Квартира была двухкомнатная, но одну комнату  занимала слепая женщина, Чагина, а комнату в четырнадцать метров – тетя Паня. Ее кровать была за книжным шкафом, как за перегородкой,  а остальное пространство занимали мы  со Светой и дочерью Юлей, которая родилась ровно через месяц после моего возвращения из армии. Я записался в библиотеку имени Горького и два раза в неделю менял книги, в большинстве поэтические сборники. Классика давно была перечитана по много раз, особенно Есенин, семидесятилетие которого впервые широко отмечала страна. Я его стихи в первый раз читал в общей тетради, переписанные ленинградским актером, маминым троюродным братом. У меня уже собралась не одна ученическая тетрадь в клеточку с моими стихами. Да еще были стихи, присланные из армии вместе с прозаическими горячими письмами. Тетя Паня и Светлана, когда речь зашла о моем устройстве на работу, встретили мое желание работать водителем в штыки и никак не хотели уступать. Мотивировали они свой протест тем, что я уже отец семейства и мне попадать в тюрьму, если я кого-нибудь собью на дороге, просто не след. А еще не исключена вероятность и самому разбиться на машине. Аргументы были весомые, и я посчитал, что спор с тещей  и женой неуместен. Поступил на работу на экскаваторный завод учеником токаря, мне положили 60 рублей ученических. Плюс я еще занимался подвозкой валов к станкам, и за это доплачивали 20 – 30 рублей в месяц.

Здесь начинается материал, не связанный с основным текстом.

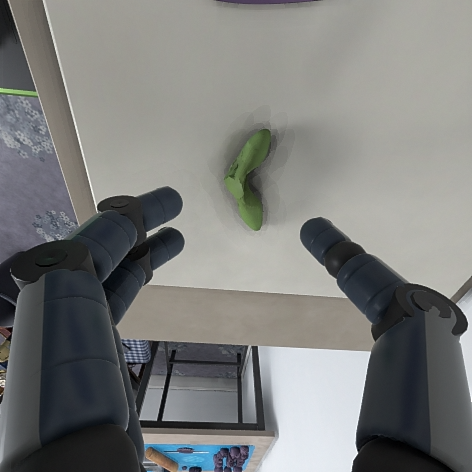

Читал я поэтические сборники запоем. Тетя Паня не раз говорила Светлане: «Смотри, как бы твой не зачитался да не попал Бурашево». Светлана разыскала телефон в то время тверского поэта Андрея Дементьева. Я позвонил ему домой и попросил посмотреть мои стихи. Дементьев жил рядом с Академией ПВО. Большой деревянный дом с садом и огородом принадлежал его родителям. Шел 1965 год. Было лето. В городе царила жара. В один из августовских дней я увидел живого поэта, чьи стихи не однажды перечитывал и знал наизусть, чтобы не ударить лицом в грязь при первой же встрече. Всё выглядело довольно прозаично. Андрей Дементьев вышел из ворот родительского дома, пересек дорогу, я подошел к нему и поздоровался. Передал ему ученическую тетрадь в клеточку со своими стихотворными опытами. Дементьев взял тетрадь и пошел по направлению к центру города. Через две недели я позвонил ему. Он сказал, что внимательно прочел всю тетрадь и спросил: «Как бы вы хотели получить мой отзыв: встретиться и обстоятельно поговорить или же рецензию, в письменном виде?» Я поспешно ответил, что, конечно, устно и при непосредственной встрече. Андрей Дмитриевич согласился и назначил день и час, когда я должен подойти к нему домой.